My reasoning for these rules are quite easy actually.
Assigning the value to a variable when it’s declared makes unused variable warnings from GCC more useful (assignment is considered use, which means that a variable declared and then assigned is never considered unused – which by the way is wrong, GCC should warn in that case too, but I’m no good with compilers so I can’t patch it for this), and makes it less likely that a quick change makes use of the variable before a value is assigned.
Marking data constant whenever possible makes it less likely that the meaning of a variable is changed. I find it nicer to have ten constants than one variable with ten different meanings. It also often forces to get more meaningful names for the data instead of relying on variables called tmp
, n
, i
, j
, k
…
Reducing the scope of variables combine the two objectives above: you cannot abuse a variable if its scope is limited, and you cannot use the variable before it gets an useful value if it’s not in your scope.

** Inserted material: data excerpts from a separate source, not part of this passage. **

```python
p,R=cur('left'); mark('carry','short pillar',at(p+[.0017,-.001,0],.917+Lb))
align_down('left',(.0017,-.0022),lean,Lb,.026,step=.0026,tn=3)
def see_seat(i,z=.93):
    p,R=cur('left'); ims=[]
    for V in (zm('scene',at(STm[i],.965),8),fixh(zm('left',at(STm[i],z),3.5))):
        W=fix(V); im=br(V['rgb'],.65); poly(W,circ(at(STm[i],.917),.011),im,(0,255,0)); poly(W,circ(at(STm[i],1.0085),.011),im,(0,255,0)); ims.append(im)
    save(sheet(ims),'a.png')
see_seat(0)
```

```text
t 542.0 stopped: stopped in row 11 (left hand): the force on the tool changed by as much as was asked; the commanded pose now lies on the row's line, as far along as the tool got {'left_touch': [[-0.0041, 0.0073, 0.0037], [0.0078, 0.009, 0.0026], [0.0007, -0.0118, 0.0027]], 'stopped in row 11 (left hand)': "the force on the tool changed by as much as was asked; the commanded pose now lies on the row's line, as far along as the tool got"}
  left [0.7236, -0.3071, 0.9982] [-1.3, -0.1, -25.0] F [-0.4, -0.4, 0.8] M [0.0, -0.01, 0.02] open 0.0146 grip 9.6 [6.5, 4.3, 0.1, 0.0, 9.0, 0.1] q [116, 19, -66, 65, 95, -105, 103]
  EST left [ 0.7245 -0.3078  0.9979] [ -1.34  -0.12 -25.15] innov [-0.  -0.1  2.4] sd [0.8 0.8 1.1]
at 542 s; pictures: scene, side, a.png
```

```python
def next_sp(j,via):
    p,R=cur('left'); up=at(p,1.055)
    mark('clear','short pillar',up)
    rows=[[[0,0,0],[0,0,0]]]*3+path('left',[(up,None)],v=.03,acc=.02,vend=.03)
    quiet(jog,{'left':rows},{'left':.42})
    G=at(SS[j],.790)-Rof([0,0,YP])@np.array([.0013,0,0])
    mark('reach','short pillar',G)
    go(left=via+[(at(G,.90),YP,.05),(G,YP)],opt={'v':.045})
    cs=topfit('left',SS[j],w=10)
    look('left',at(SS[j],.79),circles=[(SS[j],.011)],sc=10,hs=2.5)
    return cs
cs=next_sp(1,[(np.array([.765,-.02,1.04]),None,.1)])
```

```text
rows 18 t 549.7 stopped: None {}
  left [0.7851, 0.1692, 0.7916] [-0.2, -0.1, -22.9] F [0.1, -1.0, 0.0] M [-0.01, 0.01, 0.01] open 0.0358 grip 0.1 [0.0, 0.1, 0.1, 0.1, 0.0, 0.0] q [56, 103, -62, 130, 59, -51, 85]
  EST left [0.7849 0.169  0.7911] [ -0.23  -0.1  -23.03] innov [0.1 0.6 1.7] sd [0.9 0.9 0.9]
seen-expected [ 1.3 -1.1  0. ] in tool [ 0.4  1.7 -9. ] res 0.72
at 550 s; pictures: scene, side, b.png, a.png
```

Checking conditions beforehand makes it possible to avoid allocations before prerequisites are checked, which in turn makes it possible to avoid allocation and freeing cycles. It also makes it possible to avoid locking an unlocking mutexes for no good reason.
Returning earlier from a function is instead useful to avoid multiple indentation levels in case multiple prerequisites are checked in series. It’s just readability that gets improved, but still it’s a lot.
Splitting a calculation makes it less likely to make a copy-paste mistake in the code, and it makes it easier to change it if it needs fixes.
And mutex-protected code should be as limited as possible as it’s code that doesn’t make good use of multicore systems, and in today’s computers world that’s bad.
I think I’ll complete this cleanup soon enough, and then move to 1.2 to change the paradigm a bit more. Mostly I’m tempted to see where we can replace some mutexes with R/W locks (which should make xine work better in parallel, as thread would block each other only while writing).
I also start thinking of a few things we could try to use for 1.3 or 2.0, namely glib’s lists and thread supports to replace xine’s own implementations. My reason for this is that it makes very little sense to reinvent the wheel for these things when they are already well developed and available.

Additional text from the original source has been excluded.